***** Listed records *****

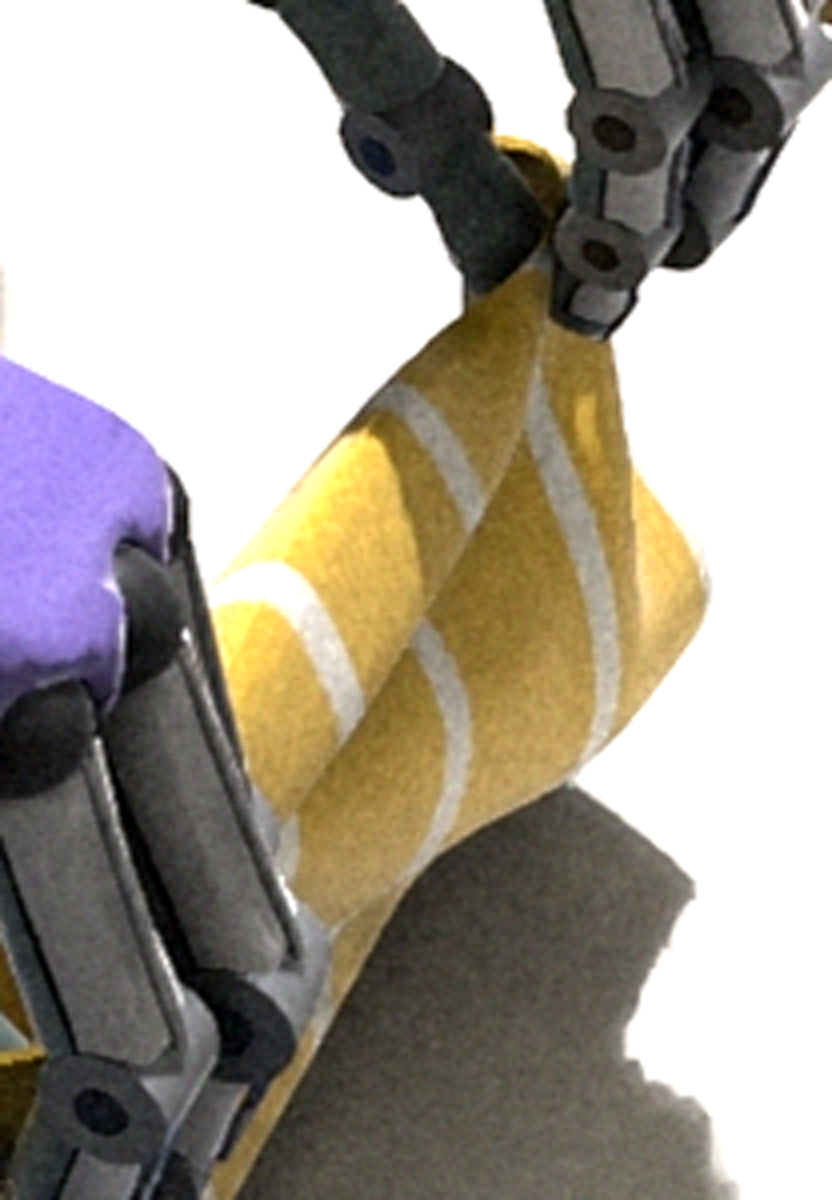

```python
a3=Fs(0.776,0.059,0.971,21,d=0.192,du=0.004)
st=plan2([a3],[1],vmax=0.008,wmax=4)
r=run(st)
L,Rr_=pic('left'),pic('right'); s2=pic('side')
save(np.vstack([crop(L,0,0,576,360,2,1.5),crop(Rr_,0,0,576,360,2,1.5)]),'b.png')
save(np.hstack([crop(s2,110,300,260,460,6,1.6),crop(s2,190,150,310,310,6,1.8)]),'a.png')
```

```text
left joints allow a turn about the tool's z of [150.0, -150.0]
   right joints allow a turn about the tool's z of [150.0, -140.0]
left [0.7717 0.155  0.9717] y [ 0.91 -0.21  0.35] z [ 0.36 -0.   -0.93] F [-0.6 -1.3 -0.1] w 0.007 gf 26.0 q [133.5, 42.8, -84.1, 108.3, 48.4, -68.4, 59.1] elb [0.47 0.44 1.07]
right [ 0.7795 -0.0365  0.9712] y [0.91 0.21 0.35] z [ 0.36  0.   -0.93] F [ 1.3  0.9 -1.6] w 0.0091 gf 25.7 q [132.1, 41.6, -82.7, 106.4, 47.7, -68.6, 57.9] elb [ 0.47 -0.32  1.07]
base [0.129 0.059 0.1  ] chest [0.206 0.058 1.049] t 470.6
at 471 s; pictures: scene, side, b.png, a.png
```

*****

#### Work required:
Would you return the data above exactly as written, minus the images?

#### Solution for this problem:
```python
a3=Fs(0.776,0.059,0.971,21,d=0.192,du=0.004)
st=plan2([a3],[1],vmax=0.008,wmax=4)
r=run(st)
L,Rr_=pic('left'),pic('right'); s2=pic('side')
save(np.vstack([crop(L,0,0,576,360,2,1.5),crop(Rr_,0,0,576,360,2,1.5)]),'b.png')
save(np.hstack([crop(s2,110,300,260,460,6,1.6),crop(s2,190,150,310,310,6,1.8)]),'a.png')
```

```text
left joints allow a turn about the tool's z of [150.0, -150.0]
   right joints allow a turn about the tool's z of [150.0, -140.0]
left [0.7717 0.155  0.9717] y [ 0.91 -0.21  0.35] z [ 0.36 -0.   -0.93] F [-0.6 -1.3 -0.1] w 0.007 gf 26.0 q [133.5, 42.8, -84.1, 108.3, 48.4, -68.4, 59.1] elb [0.47 0.44 1.07]
right [ 0.7795 -0.0365  0.9712] y [0.91 0.21 0.35] z [ 0.36  0.   -0.93] F [ 1.3  0.9 -1.6] w 0.0091 gf 25.7 q [132.1, 41.6, -82.7, 106.4, 47.7, -68.6, 57.9] elb [ 0.47 -0.32  1.07]
base [0.129 0.059 0.1  ] chest [0.206 0.058 1.049] t 470.6
at 471 s; pictures: scene, side, b.png, a.png
```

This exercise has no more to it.